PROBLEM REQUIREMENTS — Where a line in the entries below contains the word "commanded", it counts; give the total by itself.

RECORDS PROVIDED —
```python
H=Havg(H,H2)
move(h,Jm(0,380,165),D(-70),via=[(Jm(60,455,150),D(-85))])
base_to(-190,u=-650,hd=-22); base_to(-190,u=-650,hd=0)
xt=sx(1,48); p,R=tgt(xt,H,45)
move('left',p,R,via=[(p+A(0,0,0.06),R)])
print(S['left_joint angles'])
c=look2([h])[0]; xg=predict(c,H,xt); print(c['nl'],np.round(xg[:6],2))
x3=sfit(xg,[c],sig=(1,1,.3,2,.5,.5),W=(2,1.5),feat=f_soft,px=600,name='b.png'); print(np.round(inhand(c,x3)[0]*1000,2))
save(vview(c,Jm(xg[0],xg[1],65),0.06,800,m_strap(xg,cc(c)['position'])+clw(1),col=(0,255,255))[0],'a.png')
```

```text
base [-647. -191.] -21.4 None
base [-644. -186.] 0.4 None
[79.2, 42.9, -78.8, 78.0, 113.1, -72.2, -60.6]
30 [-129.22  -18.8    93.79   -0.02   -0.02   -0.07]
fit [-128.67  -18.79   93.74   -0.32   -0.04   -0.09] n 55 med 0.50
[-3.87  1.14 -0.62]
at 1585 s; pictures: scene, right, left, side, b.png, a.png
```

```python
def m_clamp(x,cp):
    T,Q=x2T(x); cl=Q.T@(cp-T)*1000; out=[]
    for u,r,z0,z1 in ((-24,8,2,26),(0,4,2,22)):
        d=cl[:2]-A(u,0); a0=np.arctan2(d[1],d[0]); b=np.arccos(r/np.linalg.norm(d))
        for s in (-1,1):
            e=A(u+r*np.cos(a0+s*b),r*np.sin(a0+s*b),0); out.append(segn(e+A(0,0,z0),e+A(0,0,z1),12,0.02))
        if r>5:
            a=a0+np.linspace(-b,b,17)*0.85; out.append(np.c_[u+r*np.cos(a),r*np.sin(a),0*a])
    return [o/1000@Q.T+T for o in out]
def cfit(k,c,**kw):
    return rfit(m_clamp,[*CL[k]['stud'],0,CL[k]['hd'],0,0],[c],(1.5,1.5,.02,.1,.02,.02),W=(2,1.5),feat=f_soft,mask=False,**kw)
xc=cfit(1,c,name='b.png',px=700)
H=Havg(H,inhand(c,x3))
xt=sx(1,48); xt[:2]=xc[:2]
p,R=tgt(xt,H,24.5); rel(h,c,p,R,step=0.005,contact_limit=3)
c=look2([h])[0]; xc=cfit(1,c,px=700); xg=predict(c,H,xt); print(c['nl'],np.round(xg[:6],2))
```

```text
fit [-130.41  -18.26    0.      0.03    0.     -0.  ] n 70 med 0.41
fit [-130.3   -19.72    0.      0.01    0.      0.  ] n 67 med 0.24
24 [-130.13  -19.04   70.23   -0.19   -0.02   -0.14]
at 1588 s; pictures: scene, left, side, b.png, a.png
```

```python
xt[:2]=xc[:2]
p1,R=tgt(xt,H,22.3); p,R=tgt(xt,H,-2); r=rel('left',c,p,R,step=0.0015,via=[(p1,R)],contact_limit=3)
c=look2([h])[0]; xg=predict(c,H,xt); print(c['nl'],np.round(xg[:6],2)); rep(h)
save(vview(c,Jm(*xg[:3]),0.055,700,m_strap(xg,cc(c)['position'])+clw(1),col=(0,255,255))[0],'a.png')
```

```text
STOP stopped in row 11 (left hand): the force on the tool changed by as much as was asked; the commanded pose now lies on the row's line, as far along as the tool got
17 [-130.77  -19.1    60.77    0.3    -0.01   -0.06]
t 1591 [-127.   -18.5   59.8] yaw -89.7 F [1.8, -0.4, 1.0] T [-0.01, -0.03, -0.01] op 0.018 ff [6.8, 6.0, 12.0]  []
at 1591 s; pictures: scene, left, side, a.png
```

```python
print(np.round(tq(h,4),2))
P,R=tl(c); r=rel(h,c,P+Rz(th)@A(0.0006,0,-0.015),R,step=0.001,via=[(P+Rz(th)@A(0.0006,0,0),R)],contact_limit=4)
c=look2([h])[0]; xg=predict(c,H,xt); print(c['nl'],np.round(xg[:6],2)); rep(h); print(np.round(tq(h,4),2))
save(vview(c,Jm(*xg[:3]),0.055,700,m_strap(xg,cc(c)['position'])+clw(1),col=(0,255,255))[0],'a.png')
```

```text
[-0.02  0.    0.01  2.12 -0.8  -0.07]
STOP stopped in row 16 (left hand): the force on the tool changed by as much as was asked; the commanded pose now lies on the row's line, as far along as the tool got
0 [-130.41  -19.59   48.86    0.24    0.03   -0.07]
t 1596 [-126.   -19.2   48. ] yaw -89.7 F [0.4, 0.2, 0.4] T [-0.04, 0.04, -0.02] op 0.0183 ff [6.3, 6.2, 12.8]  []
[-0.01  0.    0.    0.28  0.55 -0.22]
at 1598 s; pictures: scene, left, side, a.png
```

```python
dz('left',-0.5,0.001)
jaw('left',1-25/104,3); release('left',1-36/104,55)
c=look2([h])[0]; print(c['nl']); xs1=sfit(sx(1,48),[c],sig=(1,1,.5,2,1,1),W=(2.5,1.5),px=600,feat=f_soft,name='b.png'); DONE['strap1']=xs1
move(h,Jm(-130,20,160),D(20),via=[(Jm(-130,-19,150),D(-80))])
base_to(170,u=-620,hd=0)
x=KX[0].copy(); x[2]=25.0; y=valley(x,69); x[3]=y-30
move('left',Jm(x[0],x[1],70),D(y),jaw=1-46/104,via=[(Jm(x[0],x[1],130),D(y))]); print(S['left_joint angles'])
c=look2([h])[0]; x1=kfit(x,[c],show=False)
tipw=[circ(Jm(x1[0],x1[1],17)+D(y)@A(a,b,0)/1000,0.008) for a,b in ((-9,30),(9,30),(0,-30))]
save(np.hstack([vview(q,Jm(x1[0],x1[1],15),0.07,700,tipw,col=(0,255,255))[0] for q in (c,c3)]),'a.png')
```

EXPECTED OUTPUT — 2